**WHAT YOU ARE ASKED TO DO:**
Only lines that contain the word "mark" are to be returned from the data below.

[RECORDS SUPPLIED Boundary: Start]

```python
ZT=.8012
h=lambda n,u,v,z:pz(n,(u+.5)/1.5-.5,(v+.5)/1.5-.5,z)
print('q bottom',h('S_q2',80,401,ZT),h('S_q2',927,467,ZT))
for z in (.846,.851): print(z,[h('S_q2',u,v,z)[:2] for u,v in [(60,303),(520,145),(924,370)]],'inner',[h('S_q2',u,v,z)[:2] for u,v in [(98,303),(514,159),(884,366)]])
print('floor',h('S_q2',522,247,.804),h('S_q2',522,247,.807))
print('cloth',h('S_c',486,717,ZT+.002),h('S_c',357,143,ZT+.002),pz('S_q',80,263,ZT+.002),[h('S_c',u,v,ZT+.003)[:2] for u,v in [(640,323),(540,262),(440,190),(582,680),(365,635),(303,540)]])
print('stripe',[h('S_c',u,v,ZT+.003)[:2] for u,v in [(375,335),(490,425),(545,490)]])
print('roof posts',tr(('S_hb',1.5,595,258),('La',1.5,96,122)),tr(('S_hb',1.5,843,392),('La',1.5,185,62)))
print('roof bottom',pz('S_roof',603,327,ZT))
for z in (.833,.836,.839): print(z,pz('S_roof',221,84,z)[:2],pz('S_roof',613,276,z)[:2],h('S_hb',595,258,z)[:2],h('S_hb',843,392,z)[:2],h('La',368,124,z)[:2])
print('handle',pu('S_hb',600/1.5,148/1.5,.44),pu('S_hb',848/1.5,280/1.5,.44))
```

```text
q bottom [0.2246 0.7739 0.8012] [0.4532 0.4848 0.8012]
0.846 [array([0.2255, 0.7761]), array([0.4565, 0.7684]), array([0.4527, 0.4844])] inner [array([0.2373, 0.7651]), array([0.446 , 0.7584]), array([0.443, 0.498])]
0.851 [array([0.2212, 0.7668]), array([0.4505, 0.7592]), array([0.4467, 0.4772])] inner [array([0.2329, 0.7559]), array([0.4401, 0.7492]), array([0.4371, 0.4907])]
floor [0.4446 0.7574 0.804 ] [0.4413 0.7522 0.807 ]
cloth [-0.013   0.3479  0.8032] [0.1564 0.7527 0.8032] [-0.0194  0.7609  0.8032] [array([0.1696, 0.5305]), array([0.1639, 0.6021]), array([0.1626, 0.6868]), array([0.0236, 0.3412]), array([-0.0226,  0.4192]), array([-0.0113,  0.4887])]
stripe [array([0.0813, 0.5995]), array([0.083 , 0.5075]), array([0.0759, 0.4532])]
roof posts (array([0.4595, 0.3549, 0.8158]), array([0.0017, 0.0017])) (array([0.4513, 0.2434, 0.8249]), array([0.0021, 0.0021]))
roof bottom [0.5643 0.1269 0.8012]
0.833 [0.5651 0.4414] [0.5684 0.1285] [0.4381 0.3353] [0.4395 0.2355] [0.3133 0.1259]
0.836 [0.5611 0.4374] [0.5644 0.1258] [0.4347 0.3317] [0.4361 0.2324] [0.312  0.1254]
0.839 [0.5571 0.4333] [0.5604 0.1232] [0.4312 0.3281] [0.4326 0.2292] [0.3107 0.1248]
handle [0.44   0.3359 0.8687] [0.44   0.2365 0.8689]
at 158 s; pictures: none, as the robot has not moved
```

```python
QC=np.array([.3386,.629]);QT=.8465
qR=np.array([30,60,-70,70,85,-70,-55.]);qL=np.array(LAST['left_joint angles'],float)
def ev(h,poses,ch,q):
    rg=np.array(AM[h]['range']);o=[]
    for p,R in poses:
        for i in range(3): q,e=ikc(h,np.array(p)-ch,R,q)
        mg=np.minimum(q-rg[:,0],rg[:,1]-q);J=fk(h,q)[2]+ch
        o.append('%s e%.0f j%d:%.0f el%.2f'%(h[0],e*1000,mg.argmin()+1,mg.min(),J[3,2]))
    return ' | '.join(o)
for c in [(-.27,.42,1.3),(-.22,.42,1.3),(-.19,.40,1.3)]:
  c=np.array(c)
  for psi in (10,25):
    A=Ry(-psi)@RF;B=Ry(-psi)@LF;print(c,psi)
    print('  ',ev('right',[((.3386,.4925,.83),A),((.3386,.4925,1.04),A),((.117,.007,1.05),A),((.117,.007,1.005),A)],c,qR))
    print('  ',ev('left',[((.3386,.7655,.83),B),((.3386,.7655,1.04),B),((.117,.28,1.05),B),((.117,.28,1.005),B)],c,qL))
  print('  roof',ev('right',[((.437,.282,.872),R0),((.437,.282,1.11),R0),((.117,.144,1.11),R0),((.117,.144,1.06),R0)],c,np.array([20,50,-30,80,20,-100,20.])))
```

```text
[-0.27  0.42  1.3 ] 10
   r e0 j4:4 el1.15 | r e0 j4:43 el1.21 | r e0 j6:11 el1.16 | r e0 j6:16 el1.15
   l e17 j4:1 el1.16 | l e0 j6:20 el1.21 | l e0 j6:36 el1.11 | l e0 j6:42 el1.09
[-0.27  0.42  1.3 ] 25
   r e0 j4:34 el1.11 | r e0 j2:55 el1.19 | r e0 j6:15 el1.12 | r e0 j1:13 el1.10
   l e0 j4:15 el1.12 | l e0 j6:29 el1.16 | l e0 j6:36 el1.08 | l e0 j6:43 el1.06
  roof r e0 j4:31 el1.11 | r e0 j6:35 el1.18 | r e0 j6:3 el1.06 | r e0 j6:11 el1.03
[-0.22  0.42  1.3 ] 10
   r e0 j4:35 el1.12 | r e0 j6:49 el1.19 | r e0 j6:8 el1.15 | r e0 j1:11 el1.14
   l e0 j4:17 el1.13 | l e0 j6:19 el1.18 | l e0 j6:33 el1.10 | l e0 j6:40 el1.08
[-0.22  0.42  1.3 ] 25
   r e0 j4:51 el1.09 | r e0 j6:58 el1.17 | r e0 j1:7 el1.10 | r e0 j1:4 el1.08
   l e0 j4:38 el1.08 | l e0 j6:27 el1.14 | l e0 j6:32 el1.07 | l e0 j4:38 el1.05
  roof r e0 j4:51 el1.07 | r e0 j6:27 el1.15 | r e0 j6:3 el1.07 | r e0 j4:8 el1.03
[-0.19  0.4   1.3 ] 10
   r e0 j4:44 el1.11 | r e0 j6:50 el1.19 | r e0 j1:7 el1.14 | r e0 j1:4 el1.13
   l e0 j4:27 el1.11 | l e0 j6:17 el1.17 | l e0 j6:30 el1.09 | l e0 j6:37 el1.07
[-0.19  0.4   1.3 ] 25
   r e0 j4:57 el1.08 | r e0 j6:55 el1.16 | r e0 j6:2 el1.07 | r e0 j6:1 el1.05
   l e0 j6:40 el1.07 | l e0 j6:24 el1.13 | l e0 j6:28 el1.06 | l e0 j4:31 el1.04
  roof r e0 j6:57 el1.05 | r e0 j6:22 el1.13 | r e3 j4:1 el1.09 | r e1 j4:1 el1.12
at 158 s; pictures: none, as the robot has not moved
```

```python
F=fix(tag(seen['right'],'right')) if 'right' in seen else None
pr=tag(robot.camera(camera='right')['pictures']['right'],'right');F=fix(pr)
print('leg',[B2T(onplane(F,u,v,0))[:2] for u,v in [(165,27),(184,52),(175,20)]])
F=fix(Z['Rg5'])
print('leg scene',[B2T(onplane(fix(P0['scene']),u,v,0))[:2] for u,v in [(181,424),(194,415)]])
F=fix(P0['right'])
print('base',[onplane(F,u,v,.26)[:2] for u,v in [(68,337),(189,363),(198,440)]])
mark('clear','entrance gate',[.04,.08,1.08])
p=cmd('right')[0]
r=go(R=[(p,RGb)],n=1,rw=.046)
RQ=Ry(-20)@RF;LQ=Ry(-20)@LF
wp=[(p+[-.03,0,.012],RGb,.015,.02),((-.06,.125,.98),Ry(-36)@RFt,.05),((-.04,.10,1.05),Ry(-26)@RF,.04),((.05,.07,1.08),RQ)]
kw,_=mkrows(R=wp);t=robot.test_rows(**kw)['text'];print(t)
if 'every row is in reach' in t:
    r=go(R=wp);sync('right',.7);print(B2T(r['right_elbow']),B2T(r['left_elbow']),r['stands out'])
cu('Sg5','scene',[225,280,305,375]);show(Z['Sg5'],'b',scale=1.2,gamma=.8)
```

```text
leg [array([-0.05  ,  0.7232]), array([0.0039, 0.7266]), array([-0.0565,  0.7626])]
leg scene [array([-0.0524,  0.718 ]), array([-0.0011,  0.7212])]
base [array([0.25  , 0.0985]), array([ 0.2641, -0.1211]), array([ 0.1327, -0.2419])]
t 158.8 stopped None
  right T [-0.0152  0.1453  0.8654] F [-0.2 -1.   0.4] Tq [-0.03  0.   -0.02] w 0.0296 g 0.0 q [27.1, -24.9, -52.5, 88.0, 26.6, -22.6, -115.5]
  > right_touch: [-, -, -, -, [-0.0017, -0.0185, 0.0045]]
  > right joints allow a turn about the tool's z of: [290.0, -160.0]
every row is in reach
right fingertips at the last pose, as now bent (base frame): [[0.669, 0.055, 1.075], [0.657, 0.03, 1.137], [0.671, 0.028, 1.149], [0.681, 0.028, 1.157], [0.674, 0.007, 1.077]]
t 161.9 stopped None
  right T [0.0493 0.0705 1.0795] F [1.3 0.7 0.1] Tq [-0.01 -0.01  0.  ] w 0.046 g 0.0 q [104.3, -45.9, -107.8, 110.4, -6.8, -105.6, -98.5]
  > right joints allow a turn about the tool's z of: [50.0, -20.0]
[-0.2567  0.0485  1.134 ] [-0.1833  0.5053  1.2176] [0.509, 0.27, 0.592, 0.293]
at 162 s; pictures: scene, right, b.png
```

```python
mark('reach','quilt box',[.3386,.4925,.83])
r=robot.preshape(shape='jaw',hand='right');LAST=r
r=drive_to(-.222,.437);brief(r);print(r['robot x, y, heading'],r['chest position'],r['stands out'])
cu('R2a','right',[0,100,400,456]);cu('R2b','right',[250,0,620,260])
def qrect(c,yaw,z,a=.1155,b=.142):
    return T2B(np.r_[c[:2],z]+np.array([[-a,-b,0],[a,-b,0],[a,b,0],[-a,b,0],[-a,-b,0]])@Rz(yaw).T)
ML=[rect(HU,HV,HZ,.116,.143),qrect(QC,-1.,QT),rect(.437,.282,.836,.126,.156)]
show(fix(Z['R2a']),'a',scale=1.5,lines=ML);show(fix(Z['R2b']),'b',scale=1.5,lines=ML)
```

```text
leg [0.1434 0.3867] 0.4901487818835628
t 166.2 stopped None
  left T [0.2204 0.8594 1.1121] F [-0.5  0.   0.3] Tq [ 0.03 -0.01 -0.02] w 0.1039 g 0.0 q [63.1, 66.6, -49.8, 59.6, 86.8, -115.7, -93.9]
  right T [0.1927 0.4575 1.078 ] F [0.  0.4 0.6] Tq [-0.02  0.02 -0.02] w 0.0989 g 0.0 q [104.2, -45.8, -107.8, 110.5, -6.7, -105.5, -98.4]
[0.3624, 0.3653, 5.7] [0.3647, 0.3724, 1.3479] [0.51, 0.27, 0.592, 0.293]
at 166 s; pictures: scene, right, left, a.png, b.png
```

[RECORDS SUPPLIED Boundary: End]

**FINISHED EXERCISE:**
mark('clear','entrance gate',[.04,.08,1.08])
mark('reach','quilt box',[.3386,.4925,.83])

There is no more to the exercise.